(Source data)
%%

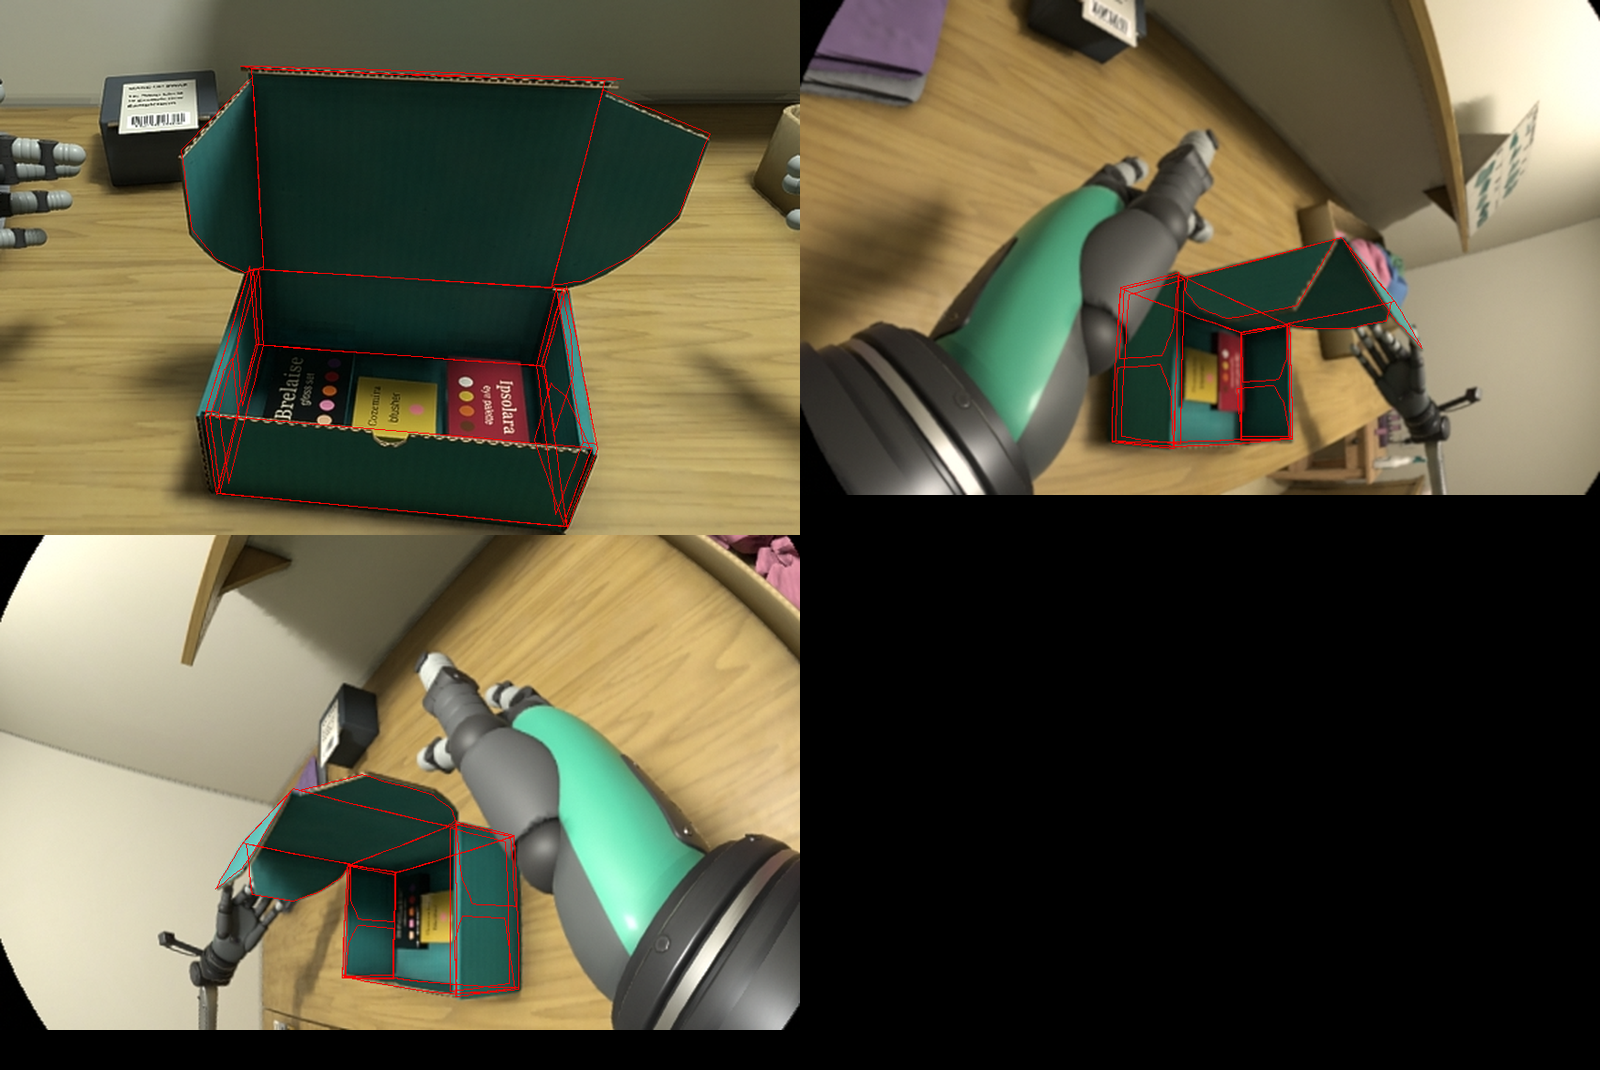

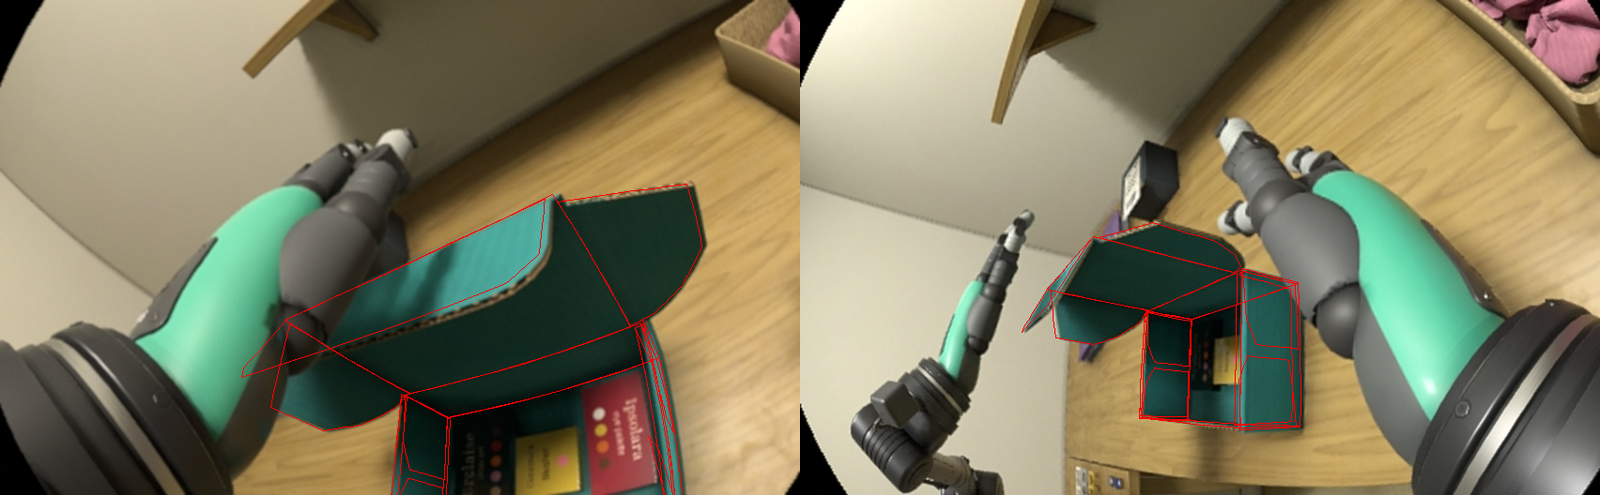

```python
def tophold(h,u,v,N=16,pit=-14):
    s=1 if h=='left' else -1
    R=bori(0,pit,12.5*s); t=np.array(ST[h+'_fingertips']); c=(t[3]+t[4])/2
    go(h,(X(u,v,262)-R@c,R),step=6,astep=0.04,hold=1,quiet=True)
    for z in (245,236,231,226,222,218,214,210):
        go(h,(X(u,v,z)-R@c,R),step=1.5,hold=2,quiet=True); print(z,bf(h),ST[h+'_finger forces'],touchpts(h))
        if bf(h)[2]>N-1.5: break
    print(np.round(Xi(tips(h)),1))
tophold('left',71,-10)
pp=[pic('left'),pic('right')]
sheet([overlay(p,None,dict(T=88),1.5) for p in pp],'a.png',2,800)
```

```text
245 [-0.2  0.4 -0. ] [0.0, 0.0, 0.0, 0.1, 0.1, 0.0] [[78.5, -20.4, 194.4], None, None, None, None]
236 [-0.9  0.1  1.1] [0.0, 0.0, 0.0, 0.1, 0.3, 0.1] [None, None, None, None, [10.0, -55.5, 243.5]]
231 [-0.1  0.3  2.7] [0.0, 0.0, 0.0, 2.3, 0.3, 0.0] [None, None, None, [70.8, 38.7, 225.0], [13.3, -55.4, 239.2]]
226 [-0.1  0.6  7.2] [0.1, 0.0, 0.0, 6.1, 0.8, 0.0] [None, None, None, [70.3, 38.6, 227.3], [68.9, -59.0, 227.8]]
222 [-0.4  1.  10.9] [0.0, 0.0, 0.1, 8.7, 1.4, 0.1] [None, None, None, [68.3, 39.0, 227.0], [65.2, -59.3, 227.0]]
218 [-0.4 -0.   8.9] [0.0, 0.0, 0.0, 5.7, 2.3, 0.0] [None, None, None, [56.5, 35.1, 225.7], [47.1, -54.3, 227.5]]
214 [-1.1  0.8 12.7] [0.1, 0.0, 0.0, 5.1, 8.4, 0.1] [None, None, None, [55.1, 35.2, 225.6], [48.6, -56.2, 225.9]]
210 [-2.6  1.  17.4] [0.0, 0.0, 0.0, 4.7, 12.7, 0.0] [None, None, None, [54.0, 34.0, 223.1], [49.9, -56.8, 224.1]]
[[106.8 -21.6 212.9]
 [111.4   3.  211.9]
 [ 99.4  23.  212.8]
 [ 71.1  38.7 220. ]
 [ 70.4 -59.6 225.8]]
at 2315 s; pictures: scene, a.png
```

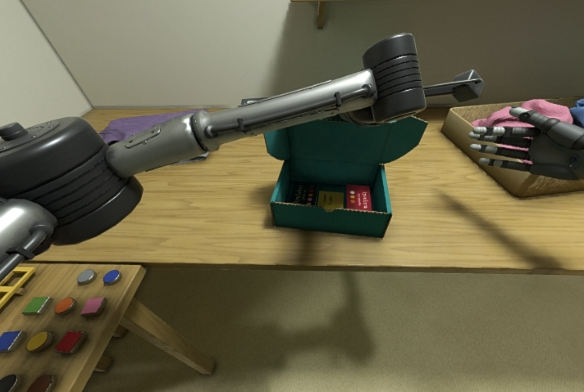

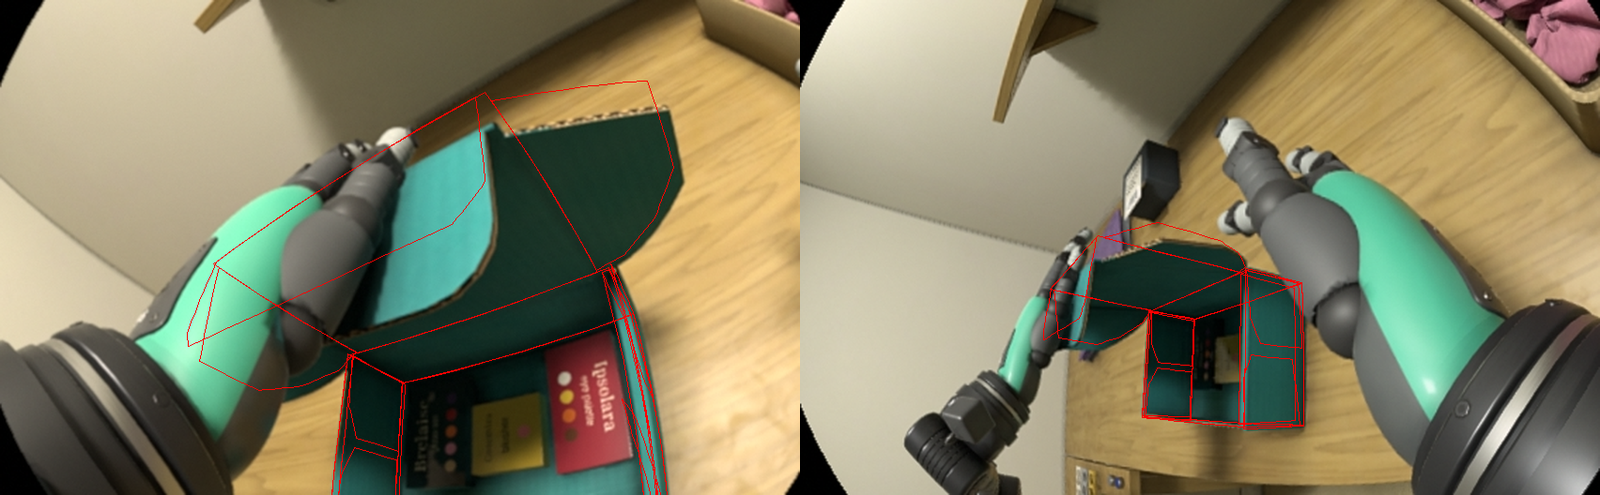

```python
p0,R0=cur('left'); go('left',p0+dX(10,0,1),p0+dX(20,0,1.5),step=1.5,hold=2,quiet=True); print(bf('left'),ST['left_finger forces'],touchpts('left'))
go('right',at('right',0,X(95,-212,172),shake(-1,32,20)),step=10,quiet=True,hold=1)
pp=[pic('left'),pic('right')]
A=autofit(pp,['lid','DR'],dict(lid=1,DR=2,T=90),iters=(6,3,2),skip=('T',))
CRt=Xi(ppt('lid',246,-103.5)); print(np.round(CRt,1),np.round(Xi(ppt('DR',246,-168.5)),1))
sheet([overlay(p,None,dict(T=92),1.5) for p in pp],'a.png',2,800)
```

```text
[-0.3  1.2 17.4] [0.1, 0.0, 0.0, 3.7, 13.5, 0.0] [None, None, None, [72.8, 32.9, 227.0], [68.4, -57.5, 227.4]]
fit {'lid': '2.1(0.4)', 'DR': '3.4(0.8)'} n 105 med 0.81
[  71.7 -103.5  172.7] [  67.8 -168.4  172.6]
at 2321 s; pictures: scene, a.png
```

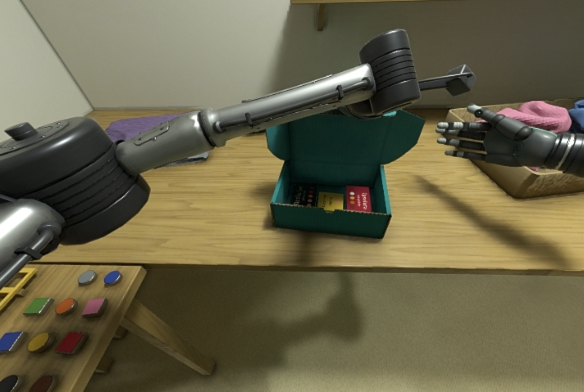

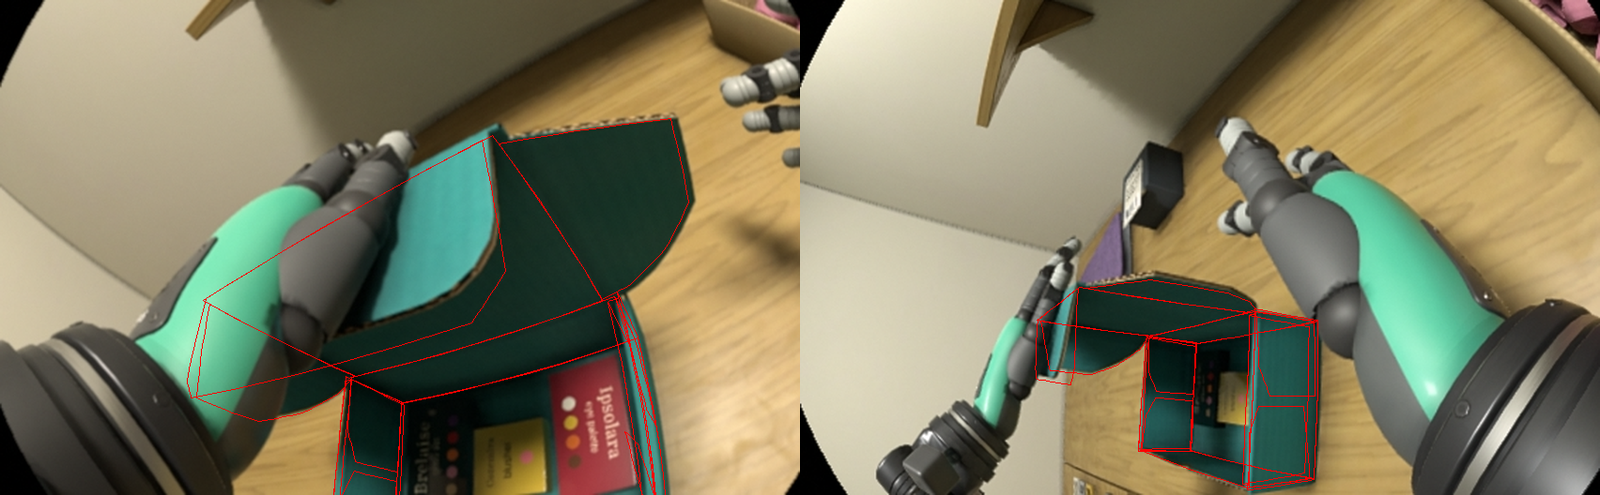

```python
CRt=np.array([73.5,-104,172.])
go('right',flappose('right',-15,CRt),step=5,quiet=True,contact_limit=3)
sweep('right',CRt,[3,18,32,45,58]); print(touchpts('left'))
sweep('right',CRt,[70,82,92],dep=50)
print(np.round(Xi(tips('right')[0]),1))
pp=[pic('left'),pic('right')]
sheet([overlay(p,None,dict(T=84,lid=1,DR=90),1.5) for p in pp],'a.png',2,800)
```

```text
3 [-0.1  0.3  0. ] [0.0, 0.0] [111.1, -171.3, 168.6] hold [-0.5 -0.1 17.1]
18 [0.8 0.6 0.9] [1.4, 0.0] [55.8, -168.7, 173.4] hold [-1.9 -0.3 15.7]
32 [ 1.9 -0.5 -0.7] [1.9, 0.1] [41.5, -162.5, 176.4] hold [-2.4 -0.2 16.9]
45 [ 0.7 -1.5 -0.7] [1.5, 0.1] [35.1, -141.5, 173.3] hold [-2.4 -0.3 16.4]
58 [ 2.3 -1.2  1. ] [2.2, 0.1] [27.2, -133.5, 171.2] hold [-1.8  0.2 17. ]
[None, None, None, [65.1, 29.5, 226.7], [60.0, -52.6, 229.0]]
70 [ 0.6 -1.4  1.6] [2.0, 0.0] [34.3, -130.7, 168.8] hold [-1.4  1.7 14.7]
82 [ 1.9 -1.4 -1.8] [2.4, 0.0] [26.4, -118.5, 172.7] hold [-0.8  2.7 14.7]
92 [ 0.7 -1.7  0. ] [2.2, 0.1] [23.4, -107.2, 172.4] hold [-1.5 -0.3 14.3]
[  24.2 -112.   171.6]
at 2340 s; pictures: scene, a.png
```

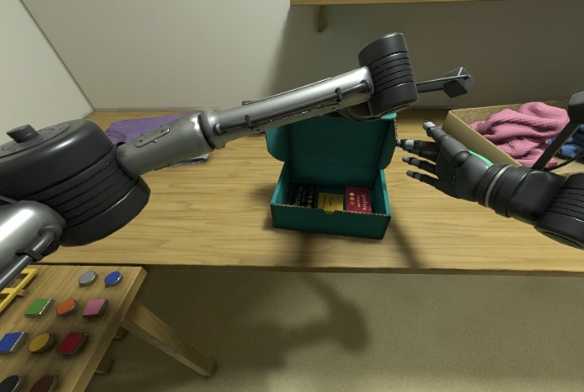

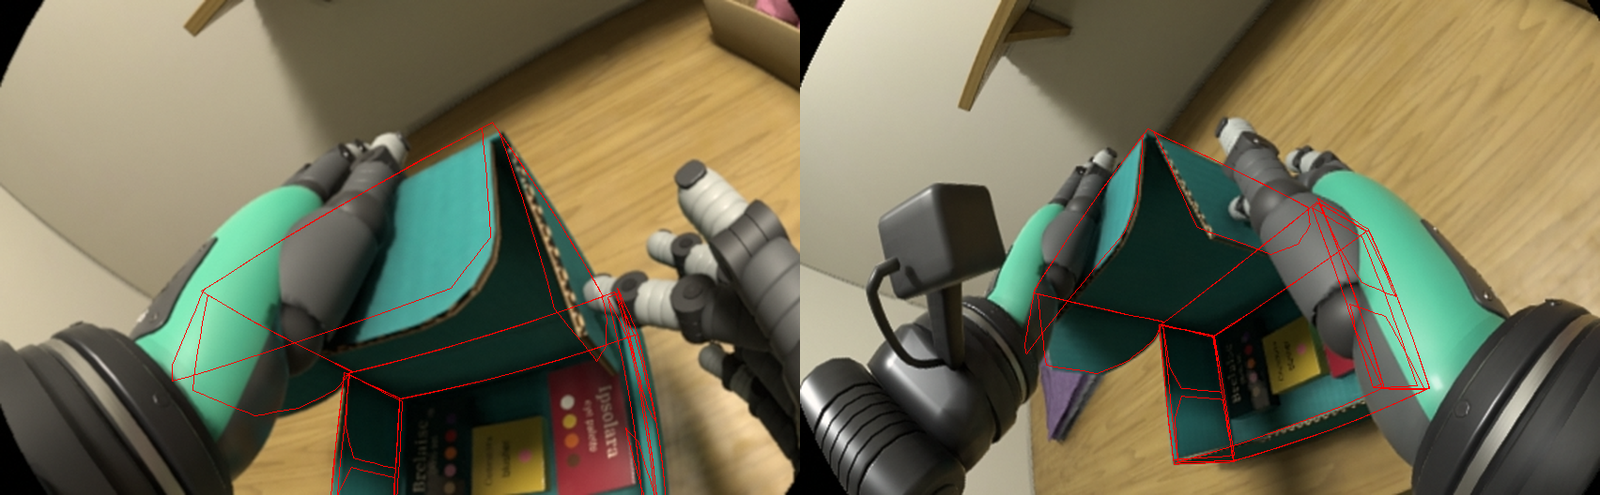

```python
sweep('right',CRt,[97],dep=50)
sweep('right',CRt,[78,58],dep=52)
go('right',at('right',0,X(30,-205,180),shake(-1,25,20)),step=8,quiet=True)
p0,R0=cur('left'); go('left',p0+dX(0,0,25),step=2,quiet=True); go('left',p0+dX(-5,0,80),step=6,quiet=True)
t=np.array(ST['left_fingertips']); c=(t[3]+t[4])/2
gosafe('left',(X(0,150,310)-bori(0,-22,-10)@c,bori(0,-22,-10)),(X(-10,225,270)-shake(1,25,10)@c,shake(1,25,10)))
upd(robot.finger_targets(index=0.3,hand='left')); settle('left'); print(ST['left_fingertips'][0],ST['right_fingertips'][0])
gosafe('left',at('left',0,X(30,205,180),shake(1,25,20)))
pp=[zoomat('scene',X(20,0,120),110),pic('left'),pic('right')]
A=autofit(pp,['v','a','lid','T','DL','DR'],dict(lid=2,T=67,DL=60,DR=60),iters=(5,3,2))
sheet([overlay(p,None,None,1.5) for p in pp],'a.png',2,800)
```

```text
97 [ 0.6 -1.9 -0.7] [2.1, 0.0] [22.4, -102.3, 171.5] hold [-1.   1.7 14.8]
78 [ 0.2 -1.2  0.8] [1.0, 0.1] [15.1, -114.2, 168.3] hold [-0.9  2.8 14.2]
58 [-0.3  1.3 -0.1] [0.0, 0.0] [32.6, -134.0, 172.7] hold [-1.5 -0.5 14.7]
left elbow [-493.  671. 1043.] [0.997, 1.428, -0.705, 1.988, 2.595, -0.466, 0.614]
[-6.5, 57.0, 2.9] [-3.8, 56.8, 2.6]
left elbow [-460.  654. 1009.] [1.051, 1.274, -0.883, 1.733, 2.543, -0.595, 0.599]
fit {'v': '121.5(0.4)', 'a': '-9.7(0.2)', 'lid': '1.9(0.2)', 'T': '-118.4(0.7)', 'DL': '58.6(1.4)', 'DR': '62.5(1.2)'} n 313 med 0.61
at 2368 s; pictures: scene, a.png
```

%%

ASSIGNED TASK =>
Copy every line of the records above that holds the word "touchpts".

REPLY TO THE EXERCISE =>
        go(h,(X(u,v,z)-R@c,R),step=1.5,hold=2,quiet=True); print(z,bf(h),ST[h+'_finger forces'],touchpts(h))
p0,R0=cur('left'); go('left',p0+dX(10,0,1),p0+dX(20,0,1.5),step=1.5,hold=2,quiet=True); print(bf('left'),ST['left_finger forces'],touchpts('left'))
sweep('right',CRt,[3,18,32,45,58]); print(touchpts('left'))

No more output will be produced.